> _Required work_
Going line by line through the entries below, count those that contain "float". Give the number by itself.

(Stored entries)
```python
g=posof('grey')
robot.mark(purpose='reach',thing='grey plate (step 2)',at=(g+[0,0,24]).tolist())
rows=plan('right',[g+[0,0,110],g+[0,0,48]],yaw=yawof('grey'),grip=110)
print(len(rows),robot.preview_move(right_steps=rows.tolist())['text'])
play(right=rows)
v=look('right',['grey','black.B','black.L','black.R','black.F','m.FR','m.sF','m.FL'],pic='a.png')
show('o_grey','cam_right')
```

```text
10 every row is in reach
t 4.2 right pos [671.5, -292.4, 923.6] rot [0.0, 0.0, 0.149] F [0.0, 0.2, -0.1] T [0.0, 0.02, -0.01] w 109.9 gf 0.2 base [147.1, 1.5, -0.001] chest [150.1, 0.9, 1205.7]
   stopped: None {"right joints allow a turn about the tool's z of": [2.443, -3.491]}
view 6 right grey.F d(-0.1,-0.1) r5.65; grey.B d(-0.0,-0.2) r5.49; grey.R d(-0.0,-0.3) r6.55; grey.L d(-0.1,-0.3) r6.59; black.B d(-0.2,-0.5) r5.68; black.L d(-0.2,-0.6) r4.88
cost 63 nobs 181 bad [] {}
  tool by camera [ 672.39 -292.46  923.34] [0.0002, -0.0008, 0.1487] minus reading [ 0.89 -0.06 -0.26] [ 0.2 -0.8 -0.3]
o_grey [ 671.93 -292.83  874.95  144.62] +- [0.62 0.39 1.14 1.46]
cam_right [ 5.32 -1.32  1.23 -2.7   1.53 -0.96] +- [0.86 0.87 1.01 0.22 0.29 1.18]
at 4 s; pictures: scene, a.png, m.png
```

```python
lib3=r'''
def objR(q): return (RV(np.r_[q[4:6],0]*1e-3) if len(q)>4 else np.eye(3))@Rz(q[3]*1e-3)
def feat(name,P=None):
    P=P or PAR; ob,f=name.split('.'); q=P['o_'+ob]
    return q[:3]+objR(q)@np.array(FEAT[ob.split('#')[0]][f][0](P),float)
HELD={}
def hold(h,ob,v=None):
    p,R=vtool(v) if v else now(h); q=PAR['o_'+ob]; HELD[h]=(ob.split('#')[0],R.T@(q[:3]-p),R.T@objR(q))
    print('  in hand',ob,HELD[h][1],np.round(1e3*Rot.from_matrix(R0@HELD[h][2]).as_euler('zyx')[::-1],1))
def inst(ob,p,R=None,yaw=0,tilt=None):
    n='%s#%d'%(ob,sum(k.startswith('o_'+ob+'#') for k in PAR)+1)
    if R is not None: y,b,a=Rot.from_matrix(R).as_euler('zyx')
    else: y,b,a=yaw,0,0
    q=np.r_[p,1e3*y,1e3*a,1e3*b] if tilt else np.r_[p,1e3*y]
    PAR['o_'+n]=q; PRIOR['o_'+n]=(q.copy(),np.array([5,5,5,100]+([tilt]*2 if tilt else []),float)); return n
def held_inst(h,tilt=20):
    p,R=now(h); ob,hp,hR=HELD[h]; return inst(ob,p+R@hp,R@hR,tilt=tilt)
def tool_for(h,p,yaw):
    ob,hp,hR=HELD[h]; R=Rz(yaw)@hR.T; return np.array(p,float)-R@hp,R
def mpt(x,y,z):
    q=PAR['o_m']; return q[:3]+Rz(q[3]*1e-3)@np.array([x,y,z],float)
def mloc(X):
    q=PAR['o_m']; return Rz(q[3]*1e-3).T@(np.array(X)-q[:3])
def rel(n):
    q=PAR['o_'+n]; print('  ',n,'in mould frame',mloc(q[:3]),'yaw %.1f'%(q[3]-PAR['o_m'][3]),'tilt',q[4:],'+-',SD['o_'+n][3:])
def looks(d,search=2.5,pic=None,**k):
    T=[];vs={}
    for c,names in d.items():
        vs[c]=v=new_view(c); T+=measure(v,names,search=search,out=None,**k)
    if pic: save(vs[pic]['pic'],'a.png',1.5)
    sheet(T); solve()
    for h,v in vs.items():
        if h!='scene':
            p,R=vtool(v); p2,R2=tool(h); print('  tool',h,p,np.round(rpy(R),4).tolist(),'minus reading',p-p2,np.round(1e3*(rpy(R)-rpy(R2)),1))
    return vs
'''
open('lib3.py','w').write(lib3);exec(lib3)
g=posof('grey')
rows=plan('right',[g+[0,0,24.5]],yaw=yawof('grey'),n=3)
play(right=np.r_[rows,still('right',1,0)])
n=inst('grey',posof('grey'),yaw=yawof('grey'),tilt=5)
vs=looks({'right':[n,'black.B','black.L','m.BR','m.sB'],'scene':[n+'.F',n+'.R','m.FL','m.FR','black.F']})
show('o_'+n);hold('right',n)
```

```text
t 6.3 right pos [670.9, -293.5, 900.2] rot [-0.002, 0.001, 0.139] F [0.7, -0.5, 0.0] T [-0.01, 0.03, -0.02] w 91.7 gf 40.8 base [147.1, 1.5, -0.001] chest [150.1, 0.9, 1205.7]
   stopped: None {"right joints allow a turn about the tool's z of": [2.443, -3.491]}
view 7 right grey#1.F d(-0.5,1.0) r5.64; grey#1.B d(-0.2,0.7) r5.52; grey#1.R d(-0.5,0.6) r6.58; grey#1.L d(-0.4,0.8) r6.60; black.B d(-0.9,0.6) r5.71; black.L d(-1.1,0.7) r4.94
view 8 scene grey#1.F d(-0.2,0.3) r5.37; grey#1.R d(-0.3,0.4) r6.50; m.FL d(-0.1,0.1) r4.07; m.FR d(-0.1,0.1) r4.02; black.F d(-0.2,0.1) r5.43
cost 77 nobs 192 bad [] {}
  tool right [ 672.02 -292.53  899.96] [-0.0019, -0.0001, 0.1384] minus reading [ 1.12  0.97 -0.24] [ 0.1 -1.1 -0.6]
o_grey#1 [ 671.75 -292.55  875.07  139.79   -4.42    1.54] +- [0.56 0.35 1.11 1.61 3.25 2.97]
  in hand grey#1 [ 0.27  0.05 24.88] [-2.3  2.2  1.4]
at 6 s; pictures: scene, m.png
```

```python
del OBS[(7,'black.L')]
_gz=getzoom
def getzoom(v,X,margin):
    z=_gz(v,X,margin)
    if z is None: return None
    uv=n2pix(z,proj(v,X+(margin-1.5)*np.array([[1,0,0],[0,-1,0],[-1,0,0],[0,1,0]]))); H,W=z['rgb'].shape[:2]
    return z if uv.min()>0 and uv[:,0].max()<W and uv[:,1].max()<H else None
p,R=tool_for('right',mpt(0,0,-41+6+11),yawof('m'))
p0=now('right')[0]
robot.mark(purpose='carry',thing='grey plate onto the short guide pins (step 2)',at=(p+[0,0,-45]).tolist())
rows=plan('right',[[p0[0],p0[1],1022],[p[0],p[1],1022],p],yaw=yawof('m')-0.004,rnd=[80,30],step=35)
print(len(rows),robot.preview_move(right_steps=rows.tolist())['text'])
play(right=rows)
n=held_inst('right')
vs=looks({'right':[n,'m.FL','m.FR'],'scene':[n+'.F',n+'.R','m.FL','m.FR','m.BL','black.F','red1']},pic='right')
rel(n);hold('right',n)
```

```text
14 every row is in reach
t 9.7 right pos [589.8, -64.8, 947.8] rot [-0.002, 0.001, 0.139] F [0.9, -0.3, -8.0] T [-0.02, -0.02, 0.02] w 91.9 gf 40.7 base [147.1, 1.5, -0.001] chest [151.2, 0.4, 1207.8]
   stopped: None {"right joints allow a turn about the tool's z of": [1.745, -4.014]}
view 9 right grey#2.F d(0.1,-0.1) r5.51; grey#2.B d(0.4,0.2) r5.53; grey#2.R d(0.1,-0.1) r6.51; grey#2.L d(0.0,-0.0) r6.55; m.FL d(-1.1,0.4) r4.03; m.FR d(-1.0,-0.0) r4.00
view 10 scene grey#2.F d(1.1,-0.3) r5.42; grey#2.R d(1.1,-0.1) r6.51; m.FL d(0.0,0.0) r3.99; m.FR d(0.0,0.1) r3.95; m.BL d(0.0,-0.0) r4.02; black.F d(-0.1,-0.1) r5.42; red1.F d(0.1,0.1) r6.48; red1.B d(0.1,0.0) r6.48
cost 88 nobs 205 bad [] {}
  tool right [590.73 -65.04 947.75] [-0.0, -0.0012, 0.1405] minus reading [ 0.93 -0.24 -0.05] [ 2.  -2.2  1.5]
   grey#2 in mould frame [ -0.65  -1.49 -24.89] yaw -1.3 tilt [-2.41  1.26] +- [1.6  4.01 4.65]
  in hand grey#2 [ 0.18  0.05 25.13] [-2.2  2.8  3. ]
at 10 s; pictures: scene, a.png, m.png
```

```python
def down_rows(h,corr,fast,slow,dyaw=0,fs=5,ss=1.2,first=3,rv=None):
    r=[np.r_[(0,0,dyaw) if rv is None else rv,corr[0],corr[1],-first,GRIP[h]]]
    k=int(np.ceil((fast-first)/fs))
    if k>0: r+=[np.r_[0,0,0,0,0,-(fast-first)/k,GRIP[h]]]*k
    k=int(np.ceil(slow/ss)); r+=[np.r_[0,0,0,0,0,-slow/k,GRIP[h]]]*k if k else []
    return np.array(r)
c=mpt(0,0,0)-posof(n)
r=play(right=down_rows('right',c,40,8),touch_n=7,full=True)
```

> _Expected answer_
4